Cette profession de foi qui rime avec humilité, s’apparente, avec un bémol
toutefois, à l’étrange destin de… Wangrin. Car, Wangrin va, dans une Afrique
coloniale sectaire qu’on peut apparenter à la jungle sociale de ce siècle, pénétrer
les arcanes du pouvoir et s'en servir tout d'abord à son profit, ensuite, à celui de
ses frères africains pauvres et défavorisés. Il va s'enrichir au nez et à la barbe des
administrateurs coloniaux et surtout à leurs dépens, et ceci avec une grande
jubilation. Toute chose qu’on pourrait imager par la quête du savoir même quand
les coups de la vie vous entraînent dans des méandres inclinant au découragement.

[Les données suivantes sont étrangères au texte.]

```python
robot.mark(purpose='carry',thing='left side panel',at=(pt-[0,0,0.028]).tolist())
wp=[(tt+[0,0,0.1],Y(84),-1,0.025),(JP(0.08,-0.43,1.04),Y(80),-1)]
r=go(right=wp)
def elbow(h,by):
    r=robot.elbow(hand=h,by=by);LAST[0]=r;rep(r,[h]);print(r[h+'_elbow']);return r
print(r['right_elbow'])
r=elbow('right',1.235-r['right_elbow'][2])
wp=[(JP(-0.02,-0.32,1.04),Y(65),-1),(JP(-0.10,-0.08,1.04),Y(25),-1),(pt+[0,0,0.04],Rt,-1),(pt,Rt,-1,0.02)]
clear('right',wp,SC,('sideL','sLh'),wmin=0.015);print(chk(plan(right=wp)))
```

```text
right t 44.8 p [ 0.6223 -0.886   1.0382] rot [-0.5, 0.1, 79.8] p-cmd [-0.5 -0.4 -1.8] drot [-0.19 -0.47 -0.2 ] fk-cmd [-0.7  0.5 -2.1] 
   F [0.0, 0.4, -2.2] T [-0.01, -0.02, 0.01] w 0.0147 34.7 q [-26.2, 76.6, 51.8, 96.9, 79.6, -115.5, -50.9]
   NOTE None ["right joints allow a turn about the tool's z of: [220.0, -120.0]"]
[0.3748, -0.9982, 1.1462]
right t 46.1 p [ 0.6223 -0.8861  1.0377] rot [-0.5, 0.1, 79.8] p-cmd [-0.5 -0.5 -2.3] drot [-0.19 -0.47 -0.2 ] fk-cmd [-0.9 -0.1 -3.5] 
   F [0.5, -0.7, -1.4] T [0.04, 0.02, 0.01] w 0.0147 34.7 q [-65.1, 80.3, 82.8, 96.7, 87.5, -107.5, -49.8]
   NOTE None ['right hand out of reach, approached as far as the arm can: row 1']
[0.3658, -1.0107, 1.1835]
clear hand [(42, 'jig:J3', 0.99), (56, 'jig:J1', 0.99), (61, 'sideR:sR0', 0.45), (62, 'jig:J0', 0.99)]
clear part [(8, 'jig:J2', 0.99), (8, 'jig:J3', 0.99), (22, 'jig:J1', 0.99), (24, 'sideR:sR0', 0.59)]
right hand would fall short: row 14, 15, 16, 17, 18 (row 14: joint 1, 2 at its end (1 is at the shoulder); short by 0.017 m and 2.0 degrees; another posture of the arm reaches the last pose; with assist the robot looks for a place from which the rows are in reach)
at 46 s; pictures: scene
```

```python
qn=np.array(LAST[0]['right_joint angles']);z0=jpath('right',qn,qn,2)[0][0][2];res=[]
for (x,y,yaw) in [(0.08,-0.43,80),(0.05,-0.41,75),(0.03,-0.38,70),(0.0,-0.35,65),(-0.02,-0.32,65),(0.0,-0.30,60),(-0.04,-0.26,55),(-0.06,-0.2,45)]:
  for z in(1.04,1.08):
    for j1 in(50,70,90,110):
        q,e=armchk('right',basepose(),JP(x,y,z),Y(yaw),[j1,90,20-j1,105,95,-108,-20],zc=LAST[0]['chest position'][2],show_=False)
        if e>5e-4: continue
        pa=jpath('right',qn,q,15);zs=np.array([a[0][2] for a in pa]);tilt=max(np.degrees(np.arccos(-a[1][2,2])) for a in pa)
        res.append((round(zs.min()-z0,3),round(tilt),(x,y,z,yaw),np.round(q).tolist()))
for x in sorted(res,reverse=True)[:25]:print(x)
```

Ainsi comme Wangrin, on s'attache aux pas de Dr Boussou. Toujours généreux et


agissant avec noblesse. Même s’il n’est pas à lui souhaiter la fin du personnage
livresque lorsqu'il aura tout perdu, osons espérer que dans son ascension sociale
et académique, apparaitra inlassablement la vraie grandeur qui sied à tout érudit.
A l’instar de Wangrin qui, dénué de tout, sait encore rire de lui-même et de ce qui
l'entoure. Et pouvoir donner en leçon à la postérité, sa vie.